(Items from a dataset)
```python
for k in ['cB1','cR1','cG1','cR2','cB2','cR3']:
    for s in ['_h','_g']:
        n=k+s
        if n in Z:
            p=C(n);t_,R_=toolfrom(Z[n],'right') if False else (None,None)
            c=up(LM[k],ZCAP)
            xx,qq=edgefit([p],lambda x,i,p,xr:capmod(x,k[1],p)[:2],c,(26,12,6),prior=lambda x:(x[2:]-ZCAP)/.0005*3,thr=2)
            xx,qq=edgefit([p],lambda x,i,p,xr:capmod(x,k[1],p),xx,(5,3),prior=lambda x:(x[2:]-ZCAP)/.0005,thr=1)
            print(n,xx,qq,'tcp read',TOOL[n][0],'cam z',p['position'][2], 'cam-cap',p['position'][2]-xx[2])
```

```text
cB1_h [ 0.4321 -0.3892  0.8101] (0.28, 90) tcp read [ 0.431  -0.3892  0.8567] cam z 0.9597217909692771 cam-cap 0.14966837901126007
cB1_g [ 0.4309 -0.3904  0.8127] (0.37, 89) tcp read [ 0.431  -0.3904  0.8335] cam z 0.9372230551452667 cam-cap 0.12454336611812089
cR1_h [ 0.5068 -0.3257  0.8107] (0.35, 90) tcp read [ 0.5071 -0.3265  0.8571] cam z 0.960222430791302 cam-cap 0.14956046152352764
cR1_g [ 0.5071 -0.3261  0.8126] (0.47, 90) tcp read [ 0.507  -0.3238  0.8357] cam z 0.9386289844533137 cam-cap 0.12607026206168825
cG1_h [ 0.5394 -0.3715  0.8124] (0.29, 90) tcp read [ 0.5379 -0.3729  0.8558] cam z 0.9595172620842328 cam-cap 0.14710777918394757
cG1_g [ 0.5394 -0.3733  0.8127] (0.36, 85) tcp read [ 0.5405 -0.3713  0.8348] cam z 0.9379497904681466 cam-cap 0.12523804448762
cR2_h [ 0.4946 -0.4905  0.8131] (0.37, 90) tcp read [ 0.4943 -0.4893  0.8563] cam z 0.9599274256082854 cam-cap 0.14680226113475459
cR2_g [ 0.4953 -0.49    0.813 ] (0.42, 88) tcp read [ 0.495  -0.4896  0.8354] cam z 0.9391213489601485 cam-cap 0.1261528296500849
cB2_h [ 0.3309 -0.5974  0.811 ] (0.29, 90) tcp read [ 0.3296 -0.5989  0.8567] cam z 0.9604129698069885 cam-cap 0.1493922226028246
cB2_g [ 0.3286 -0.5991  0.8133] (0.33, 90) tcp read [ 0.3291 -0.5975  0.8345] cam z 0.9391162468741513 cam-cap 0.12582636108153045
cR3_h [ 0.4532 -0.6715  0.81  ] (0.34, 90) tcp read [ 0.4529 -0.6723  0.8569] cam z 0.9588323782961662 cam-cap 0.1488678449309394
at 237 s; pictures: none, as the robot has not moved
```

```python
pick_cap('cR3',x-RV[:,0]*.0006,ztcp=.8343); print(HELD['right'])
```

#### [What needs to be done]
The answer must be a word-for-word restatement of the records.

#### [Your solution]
```python
for k in ['cB1','cR1','cG1','cR2','cB2','cR3']:
    for s in ['_h','_g']:
        n=k+s
        if n in Z:
            p=C(n);t_,R_=toolfrom(Z[n],'right') if False else (None,None)
            c=up(LM[k],ZCAP)
            xx,qq=edgefit([p],lambda x,i,p,xr:capmod(x,k[1],p)[:2],c,(26,12,6),prior=lambda x:(x[2:]-ZCAP)/.0005*3,thr=2)
            xx,qq=edgefit([p],lambda x,i,p,xr:capmod(x,k[1],p),xx,(5,3),prior=lambda x:(x[2:]-ZCAP)/.0005,thr=1)
            print(n,xx,qq,'tcp read',TOOL[n][0],'cam z',p['position'][2], 'cam-cap',p['position'][2]-xx[2])
```

```text
cB1_h [ 0.4321 -0.3892  0.8101] (0.28, 90) tcp read [ 0.431  -0.3892  0.8567] cam z 0.9597217909692771 cam-cap 0.14966837901126007
cB1_g [ 0.4309 -0.3904  0.8127] (0.37, 89) tcp read [ 0.431  -0.3904  0.8335] cam z 0.9372230551452667 cam-cap 0.12454336611812089
cR1_h [ 0.5068 -0.3257  0.8107] (0.35, 90) tcp read [ 0.5071 -0.3265  0.8571] cam z 0.960222430791302 cam-cap 0.14956046152352764
cR1_g [ 0.5071 -0.3261  0.8126] (0.47, 90) tcp read [ 0.507  -0.3238  0.8357] cam z 0.9386289844533137 cam-cap 0.12607026206168825
cG1_h [ 0.5394 -0.3715  0.8124] (0.29, 90) tcp read [ 0.5379 -0.3729  0.8558] cam z 0.9595172620842328 cam-cap 0.14710777918394757
cG1_g [ 0.5394 -0.3733  0.8127] (0.36, 85) tcp read [ 0.5405 -0.3713  0.8348] cam z 0.9379497904681466 cam-cap 0.12523804448762
cR2_h [ 0.4946 -0.4905  0.8131] (0.37, 90) tcp read [ 0.4943 -0.4893  0.8563] cam z 0.9599274256082854 cam-cap 0.14680226113475459
cR2_g [ 0.4953 -0.49    0.813 ] (0.42, 88) tcp read [ 0.495  -0.4896  0.8354] cam z 0.9391213489601485 cam-cap 0.1261528296500849
cB2_h [ 0.3309 -0.5974  0.811 ] (0.29, 90) tcp read [ 0.3296 -0.5989  0.8567] cam z 0.9604129698069885 cam-cap 0.1493922226028246
cB2_g [ 0.3286 -0.5991  0.8133] (0.33, 90) tcp read [ 0.3291 -0.5975  0.8345] cam z 0.9391162468741513 cam-cap 0.12582636108153045
cR3_h [ 0.4532 -0.6715  0.81  ] (0.34, 90) tcp read [ 0.4529 -0.6723  0.8569] cam z 0.9588323782961662 cam-cap 0.1488678449309394
at 237 s; pictures: none, as the robot has not moved
```

```python
pick_cap('cR3',x-RV[:,0]*.0006,ztcp=.8343); print(HELD['right'])
```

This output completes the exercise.